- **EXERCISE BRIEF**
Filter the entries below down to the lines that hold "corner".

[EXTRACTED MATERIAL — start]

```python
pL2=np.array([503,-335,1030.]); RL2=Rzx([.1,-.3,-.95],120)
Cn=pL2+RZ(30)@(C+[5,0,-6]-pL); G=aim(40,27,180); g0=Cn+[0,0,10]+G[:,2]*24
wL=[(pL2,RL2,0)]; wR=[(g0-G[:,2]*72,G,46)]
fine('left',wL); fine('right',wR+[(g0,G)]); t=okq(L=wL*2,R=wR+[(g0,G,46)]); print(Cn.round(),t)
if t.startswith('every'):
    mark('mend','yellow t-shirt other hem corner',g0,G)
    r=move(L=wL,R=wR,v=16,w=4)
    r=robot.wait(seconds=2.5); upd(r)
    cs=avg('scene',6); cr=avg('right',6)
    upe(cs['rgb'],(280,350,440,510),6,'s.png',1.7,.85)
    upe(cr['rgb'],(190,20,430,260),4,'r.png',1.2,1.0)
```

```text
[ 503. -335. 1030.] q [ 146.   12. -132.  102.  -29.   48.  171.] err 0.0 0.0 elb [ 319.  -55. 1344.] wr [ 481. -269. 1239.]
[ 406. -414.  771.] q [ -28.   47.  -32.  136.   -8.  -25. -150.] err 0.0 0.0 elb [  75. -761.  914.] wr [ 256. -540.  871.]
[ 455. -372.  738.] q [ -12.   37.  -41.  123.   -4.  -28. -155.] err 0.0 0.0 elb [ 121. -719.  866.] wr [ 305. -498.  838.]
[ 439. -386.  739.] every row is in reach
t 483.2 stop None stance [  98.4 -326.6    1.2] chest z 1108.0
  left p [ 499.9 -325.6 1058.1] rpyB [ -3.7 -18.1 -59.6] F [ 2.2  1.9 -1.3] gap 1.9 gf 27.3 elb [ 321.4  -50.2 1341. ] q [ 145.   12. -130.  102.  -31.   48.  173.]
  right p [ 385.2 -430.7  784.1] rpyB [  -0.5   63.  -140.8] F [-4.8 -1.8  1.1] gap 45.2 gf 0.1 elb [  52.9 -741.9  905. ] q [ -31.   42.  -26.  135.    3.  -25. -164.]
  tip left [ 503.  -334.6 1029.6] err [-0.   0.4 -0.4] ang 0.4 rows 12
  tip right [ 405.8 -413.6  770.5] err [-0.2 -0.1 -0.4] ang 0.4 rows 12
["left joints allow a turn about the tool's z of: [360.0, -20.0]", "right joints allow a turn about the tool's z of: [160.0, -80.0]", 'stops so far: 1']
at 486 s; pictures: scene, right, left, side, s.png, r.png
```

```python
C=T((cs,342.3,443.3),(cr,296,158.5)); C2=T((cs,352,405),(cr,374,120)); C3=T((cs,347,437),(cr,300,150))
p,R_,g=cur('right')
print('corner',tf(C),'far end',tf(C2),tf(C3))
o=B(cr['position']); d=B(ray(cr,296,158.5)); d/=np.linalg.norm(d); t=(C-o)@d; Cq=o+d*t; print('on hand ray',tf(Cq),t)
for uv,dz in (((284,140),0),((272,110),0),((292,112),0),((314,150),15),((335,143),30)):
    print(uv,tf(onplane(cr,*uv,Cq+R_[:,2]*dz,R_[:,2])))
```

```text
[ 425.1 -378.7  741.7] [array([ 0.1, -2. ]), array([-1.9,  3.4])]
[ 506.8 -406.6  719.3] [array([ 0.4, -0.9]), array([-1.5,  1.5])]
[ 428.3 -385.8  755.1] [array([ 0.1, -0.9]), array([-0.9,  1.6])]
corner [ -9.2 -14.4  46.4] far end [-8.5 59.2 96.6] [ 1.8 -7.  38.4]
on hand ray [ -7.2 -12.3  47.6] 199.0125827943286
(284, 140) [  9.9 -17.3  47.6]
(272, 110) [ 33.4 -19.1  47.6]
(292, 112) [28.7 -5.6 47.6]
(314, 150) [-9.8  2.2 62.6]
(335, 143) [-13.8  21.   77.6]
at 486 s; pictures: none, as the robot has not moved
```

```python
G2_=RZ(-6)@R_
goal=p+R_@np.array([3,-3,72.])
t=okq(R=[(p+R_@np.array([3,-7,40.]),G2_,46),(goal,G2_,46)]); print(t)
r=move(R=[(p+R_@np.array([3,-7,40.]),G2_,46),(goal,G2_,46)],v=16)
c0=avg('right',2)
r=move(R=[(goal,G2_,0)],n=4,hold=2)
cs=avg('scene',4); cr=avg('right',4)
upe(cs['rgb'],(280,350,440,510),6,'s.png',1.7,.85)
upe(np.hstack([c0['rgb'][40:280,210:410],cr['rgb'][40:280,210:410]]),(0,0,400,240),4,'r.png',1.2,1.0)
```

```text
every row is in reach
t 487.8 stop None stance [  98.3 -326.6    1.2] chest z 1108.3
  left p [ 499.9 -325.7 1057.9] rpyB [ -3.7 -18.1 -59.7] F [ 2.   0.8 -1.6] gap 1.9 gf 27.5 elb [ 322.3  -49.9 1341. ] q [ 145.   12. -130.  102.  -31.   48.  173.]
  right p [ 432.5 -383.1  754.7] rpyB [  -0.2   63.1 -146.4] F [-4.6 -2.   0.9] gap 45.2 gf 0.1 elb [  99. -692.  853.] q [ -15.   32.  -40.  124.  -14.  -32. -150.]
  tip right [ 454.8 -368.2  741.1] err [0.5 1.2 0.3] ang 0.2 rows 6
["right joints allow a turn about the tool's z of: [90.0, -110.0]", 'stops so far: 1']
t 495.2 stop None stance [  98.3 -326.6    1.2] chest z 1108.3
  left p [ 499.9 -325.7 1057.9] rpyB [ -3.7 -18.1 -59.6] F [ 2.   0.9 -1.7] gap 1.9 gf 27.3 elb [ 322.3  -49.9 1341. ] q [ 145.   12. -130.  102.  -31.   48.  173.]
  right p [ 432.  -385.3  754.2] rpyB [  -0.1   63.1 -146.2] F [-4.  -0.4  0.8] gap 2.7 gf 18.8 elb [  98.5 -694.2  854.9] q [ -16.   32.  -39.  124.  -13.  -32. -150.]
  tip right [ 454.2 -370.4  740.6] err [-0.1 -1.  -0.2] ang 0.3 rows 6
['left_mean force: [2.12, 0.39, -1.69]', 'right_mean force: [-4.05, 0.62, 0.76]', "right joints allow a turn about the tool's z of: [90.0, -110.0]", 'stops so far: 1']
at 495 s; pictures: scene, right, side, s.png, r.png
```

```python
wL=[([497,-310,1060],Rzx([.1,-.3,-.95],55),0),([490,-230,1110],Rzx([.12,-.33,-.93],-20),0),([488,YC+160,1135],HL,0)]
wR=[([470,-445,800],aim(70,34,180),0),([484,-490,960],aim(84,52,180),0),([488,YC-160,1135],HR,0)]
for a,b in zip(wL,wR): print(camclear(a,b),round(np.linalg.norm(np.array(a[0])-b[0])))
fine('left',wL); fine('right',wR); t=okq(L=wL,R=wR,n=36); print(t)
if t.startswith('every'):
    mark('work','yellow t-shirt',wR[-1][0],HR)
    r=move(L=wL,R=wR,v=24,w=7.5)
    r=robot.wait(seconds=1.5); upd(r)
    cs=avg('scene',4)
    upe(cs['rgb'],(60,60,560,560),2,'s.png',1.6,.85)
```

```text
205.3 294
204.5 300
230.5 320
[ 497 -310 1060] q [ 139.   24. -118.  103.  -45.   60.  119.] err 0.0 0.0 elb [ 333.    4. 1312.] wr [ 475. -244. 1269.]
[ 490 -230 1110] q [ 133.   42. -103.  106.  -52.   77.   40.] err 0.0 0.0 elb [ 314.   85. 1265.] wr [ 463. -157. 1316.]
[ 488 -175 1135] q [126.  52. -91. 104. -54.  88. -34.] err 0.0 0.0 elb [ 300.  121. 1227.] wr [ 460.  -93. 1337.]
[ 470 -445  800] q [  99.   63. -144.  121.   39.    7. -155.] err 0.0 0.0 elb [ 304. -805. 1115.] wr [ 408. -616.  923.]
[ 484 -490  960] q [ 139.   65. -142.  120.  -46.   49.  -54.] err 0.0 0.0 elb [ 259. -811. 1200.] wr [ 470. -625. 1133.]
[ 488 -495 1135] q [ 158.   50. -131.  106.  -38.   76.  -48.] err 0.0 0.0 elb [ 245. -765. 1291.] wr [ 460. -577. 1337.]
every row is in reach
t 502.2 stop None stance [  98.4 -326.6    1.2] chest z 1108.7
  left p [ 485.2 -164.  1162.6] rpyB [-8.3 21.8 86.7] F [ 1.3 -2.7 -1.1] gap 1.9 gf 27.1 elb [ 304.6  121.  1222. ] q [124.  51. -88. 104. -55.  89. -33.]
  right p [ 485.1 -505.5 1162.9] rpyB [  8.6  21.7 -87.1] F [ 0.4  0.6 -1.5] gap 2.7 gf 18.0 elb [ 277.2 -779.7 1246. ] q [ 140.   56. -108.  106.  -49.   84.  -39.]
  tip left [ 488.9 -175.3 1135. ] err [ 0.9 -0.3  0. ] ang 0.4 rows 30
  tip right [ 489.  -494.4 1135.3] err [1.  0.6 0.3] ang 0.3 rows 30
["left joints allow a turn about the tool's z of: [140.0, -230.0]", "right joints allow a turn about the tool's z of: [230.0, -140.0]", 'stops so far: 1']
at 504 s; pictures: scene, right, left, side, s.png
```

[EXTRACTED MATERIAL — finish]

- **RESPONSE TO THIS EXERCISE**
    mark('mend','yellow t-shirt other hem corner',g0,G)
print('corner',tf(C),'far end',tf(C2),tf(C3))
corner [ -9.2 -14.4  46.4] far end [-8.5 59.2 96.6] [ 1.8 -7.  38.4]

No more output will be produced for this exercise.